The Nature of Pi : Between Euclidean Geometry and Discrete Geometry
The number pi (π) is known as the ratio of the circumference of a circle to its diameter. In Euclidean geometry, π is defined as an irrational number, which represents the circumference C of a circle divided by its diameter D, that is, π=C/D. Additionally, since D=2R (where R is the radius of the circle), the circumference can be expressed as C=2Rπ.
However, when we consider discrete geometry, in which points have non-zero dimension d, corresponding to the limits of our material world, the relationship becomes more complex. In reality, multiplying the radius R by 2 on a circle is equivalent to counting the central point c, of dimension d, twice. This means that the correct expression for diameter in terms of radius would be D=2R−d.
Consequently, the relation π=C/2R is only valid if d is zero, that is to say in a purely theoretical context where the points have no dimension.
In discrete geometry, C/(2R-d) is no longer equal to π for any non-zero value of d. On the contrary, this fraction could take a rational value depending on the precision of the measurement of d. This implies that in the framework of discrete geometry, π becomes an abstract approximation, applicable only in an unreal case. As a result, its use may introduce indeterminacy into calculations. To remain faithful to physical reality, it would be better to adopt a reasonable value of d, even a very small one, and to work with rational numbers rather than relying on π, an irrational number. This is all the more important because when using π, the calculated circumference requires infinite precision to close perfectly, which is unattainable in the material world.
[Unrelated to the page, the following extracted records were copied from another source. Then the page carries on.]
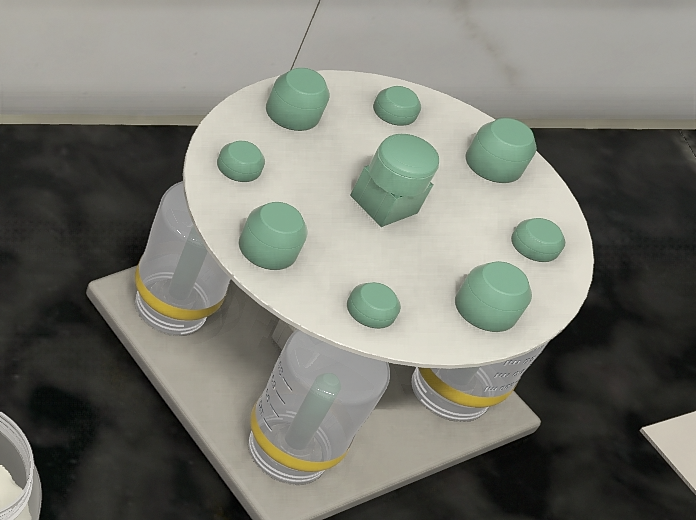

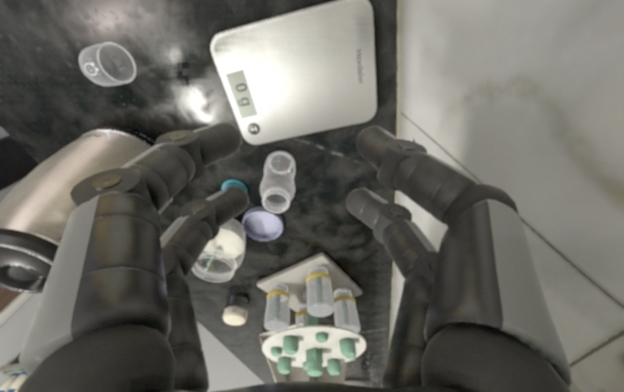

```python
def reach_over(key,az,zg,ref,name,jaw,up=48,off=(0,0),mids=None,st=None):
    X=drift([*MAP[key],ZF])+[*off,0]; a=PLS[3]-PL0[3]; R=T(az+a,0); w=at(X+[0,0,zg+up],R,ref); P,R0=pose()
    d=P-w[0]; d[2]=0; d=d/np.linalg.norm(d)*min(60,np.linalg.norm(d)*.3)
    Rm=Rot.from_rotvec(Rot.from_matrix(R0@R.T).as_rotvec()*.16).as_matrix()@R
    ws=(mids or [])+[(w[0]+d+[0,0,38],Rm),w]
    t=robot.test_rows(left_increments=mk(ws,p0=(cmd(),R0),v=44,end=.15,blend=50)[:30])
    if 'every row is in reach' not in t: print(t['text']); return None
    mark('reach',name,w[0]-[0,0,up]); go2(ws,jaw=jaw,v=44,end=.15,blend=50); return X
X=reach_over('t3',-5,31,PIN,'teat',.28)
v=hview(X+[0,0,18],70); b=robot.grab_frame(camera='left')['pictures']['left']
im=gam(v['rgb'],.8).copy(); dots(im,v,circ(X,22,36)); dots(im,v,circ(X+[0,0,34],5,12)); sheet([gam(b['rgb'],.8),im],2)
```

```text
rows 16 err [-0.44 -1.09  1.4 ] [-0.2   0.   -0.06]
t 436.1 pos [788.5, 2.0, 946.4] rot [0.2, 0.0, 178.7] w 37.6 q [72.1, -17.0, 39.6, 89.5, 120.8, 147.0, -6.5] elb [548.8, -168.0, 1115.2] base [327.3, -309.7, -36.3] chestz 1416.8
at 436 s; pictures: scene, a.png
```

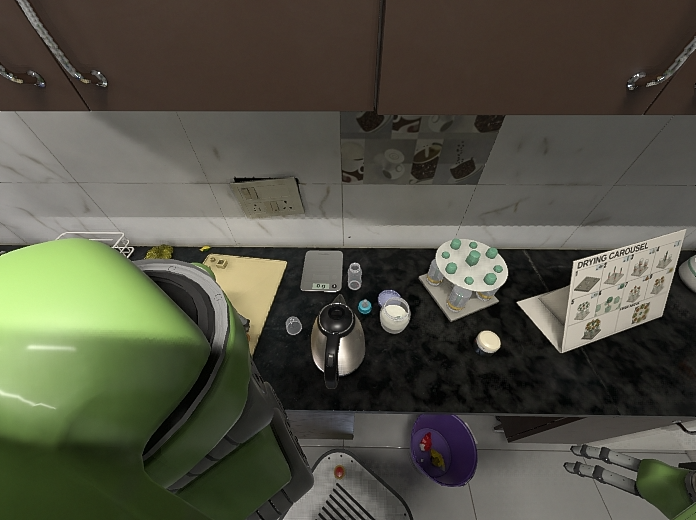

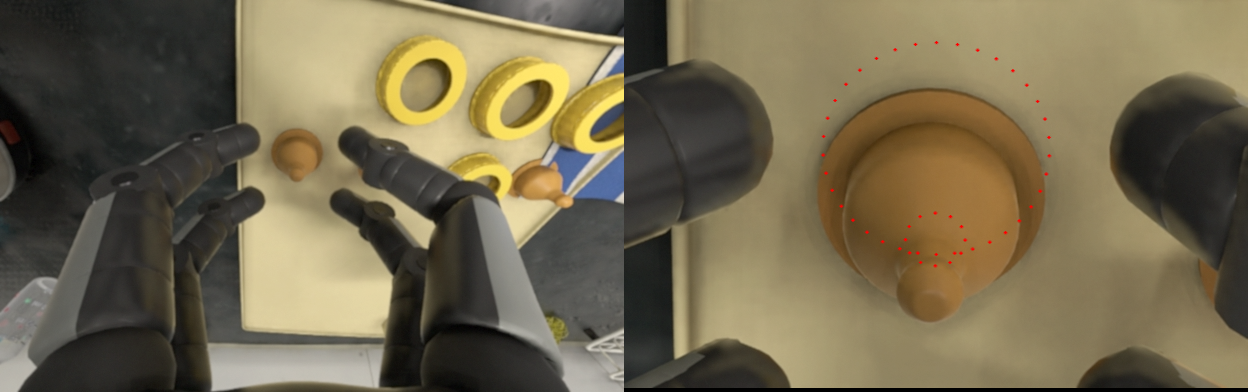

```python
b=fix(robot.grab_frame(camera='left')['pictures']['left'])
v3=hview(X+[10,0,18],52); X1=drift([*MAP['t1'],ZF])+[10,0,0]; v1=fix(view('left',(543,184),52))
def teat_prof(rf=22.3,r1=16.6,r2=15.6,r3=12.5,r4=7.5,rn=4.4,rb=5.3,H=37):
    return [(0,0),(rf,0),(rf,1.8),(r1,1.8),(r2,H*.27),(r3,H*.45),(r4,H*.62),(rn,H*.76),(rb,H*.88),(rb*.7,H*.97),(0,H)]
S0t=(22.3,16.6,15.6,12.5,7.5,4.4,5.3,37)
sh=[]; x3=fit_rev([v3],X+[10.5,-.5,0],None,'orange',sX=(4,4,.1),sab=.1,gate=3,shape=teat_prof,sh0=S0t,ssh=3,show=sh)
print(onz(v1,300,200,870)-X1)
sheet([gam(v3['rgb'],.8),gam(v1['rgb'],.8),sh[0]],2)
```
In conclusion, the nature of π in the context of discrete geometry reveals the limits of the use of mathematical abstractions in the real world. Adopting an approach based on rational approximations based on d would make it possible to better adhere to our material reality and at the same time to better understand the nature of π. Once again we can appreciate the importance of the point and its definition in our physical world, as well as for philosophical approaches to information and abstractions.